Abstract
Unmanned aerial vehicle (UAV) based remote sensing is gaining momentum worldwide in a variety of agricultural and environmental monitoring and modelling applications. At the same time, the increasing availability of yield monitoring devices in harvesters enables input-target mapping of in-season RGB and crop yield data in a resolution otherwise unattainable by openly availabe satellite sensor systems. Using time series UAV RGB and weather data collected from nine crop fields in Pori, Finland, we evaluated the feasibility of spatio-temporal deep learning architectures in crop yield time series modelling and prediction with RGB time series data. Using Convolutional Neural Networks (CNN) and Long-Short Term Memory (LSTM) networks as spatial and temporal base architectures, we developed and trained CNN-LSTM, convolutional LSTM and 3D-CNN architectures with full 15 week image frame sequences from the whole growing season of 2018. The best performing architecture, the 3D-CNN, was then evaluated with several shorter frame sequence configurations from the beginning of the season. With 3D-CNN, we were able to achieve 218.9 kg/ha mean absolute error (MAE) and 5.51% mean absolute percentage error (MAPE) performance with full length sequences. The best shorter length sequence performance with the same model was 292.8 kg/ha MAE and 7.17% MAPE with four weekly frames from the beginning of the season.
Highlights
The abundance of modern sensor and communication technology already present in production facilities and similar highly connected environments has seeped into the realm of agriculture
Train and compare several spatio-temporal models to determine the most suitable model for intra-field yield modelling from a selection of models already utilized in the context of spatio-temporal modelling with remote sensing data
The model performing worst was somewhat surprisingly the ConvLSTM, showing performance inferior even to the pretrained Convolutional Neural Networks (CNN) trained with just point-in-time data
Summary
The abundance of modern sensor and communication technology already present in production facilities and similar highly connected environments has seeped into the realm of agriculture.
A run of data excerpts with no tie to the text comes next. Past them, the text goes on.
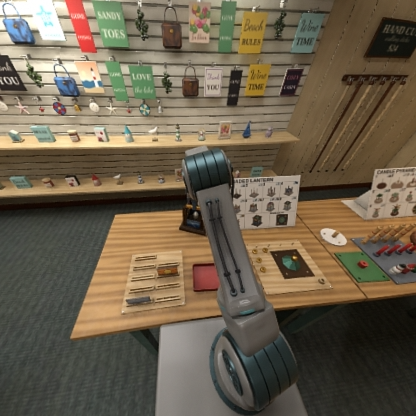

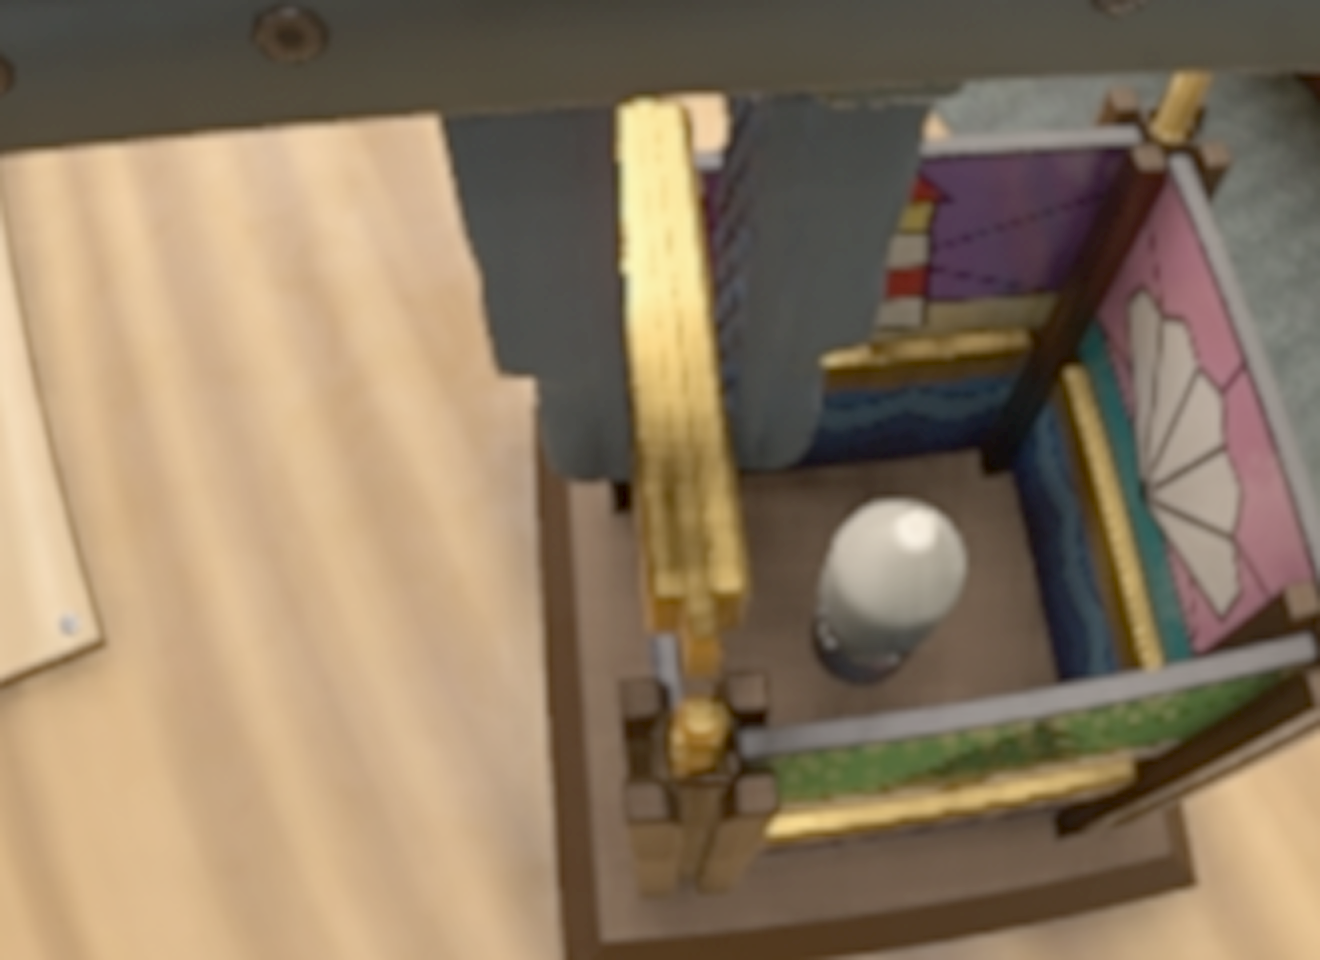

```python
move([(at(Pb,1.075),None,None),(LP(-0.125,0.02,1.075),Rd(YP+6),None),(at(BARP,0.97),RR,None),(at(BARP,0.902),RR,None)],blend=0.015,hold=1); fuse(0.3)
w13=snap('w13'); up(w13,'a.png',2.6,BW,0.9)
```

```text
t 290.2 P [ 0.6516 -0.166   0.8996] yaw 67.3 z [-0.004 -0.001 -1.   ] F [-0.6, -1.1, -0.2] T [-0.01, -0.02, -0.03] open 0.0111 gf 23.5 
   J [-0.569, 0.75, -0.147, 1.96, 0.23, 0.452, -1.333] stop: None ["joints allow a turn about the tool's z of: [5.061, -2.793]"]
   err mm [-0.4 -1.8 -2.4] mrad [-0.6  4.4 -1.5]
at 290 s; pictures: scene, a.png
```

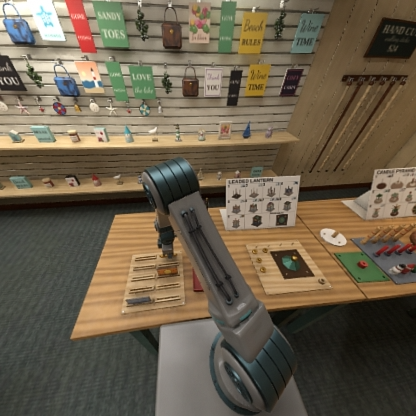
Nationally and locally available data generating remote sensing systems are in place, providing relevant data for optimizing several agricultural outputs. On the global and national scale, satellite systems (Sentinel and Landsat missions, for example) provide temporally relevant spatial data about visible land surfaces. Modern data-based modeling techniques benefit from increased resolution of spatial data, as they are able to better learn the relevant features in performing a given task, e.g., intra-field yield prediction. Feeding this data to automated processing and decision making pipelines is a vital part of Smart Farming enabling Decision Support Systems [1]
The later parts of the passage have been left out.